Question

The first tow rows of Routh's table of a third-order characteristic eqation are
$\begin{array}{ccc}{s}^3& 3& 3\\ s^2& 4& 4\end{array}$
It can be inferred that the system has

• A. one real pole in the right-half of s-plane
• B. a pair of complex conjugate poles in the right-half of s-plane
• C. a pair of real poles symmetrically placed around s = 0
• D. a pair of complex conjugate poles on the imaginary axis of the s-plane

Answer 1

The correct option is D a pair of complex conjugate poles on the imaginary axis of the s-plane

Give first two rows of Routh's table of a third order characteristic equation are

This is the special case of Routh's array because first two row's having same elements so it will produce a row of zeros permaturely.

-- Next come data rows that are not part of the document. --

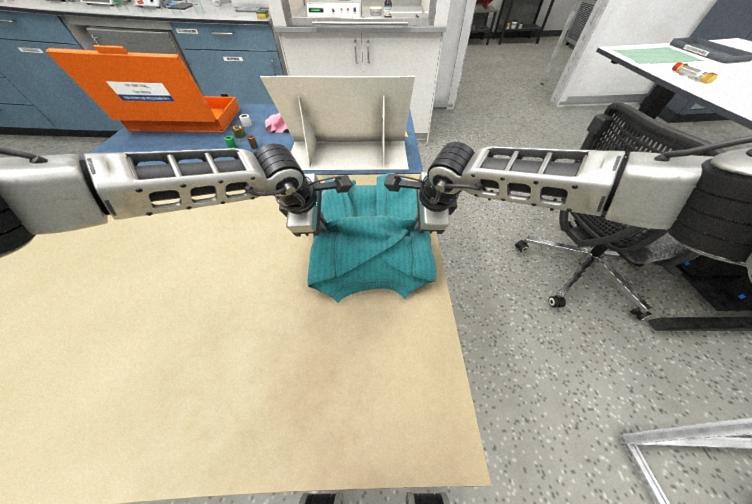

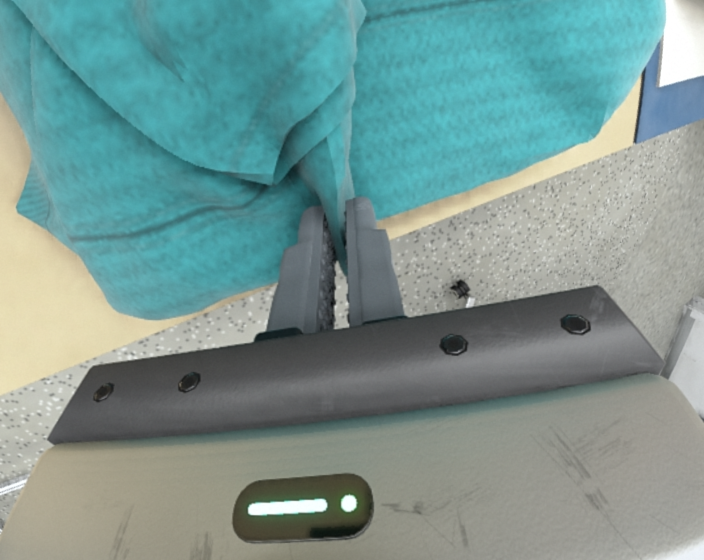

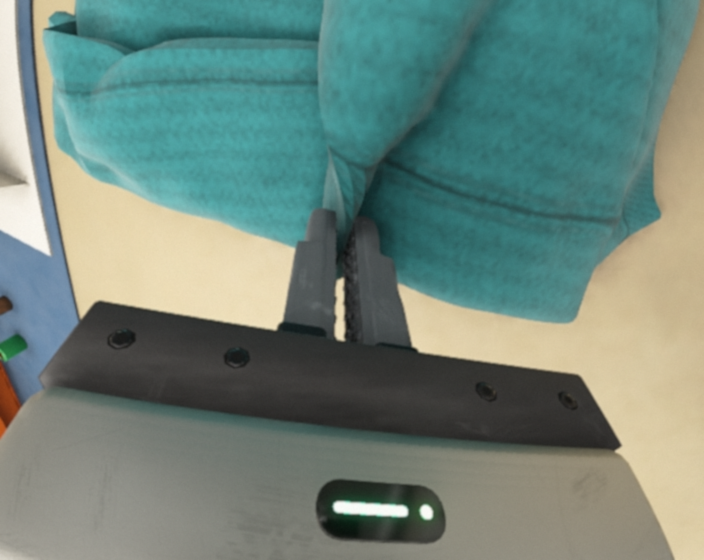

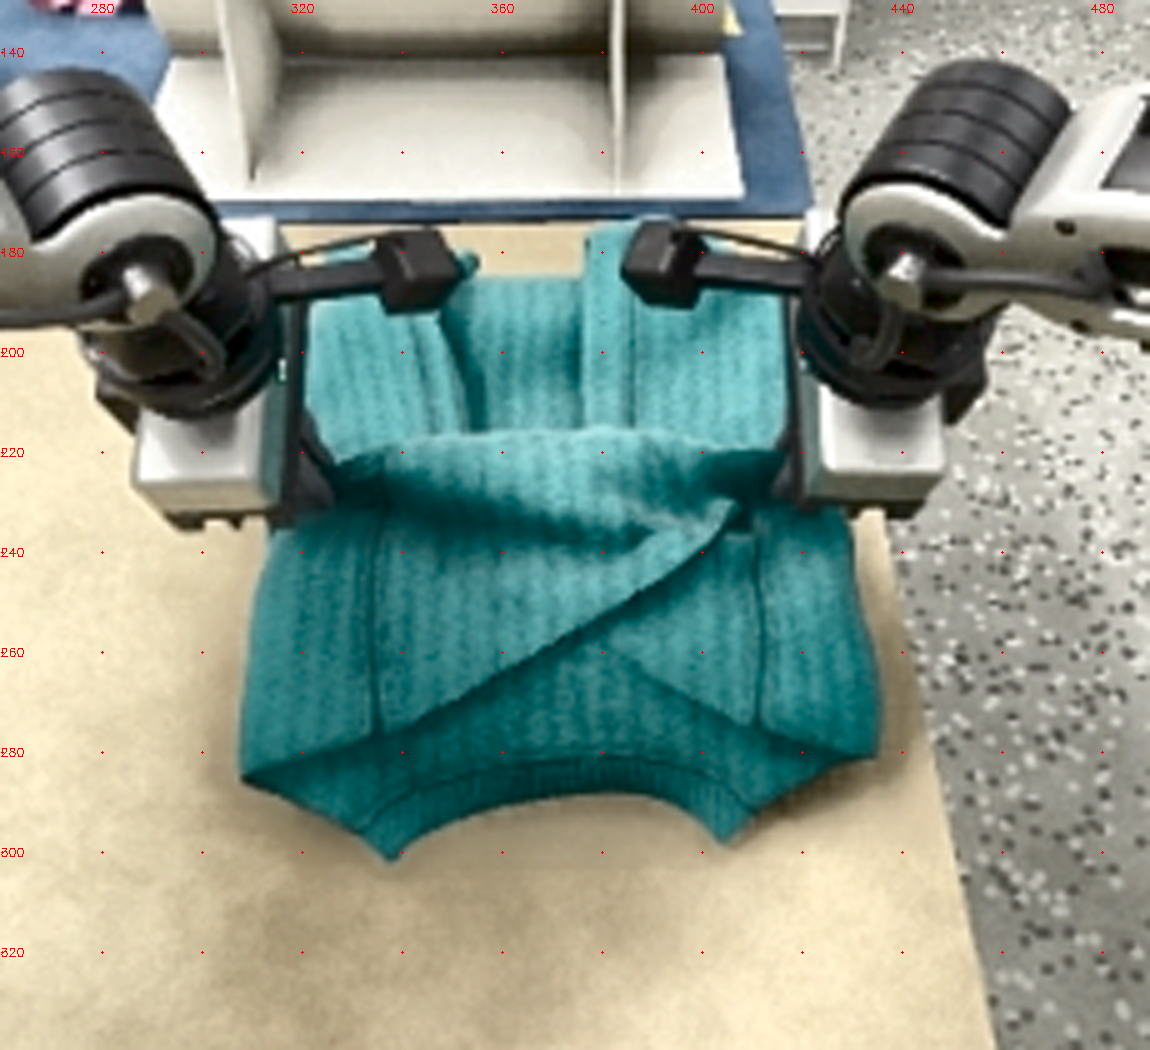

Since a row of zeros appear prematurely, we since a row equation using the form the auxiliary equation using the coefficient $s^2$ row.
$A\left(s\right)=4s^2+4=0$ ...(i)
$\Rightarrow \frac{dA\left(s\right)}{ds}=8s=0$
From which the coefficient 8 and 0 replace the zeros in the s'row of the original table.
Since these are no sign changes in the firest column of the entire Routh's tabulation, the equation (i) does not have any root in the right-half s-plane. Solving the auxiliary equation, we get the two roots at s = j and s = -j which are also the roots of original characteristic equation. Thus, the equation has two roots onthe $j\omega$-axis, and the system is marginally stable.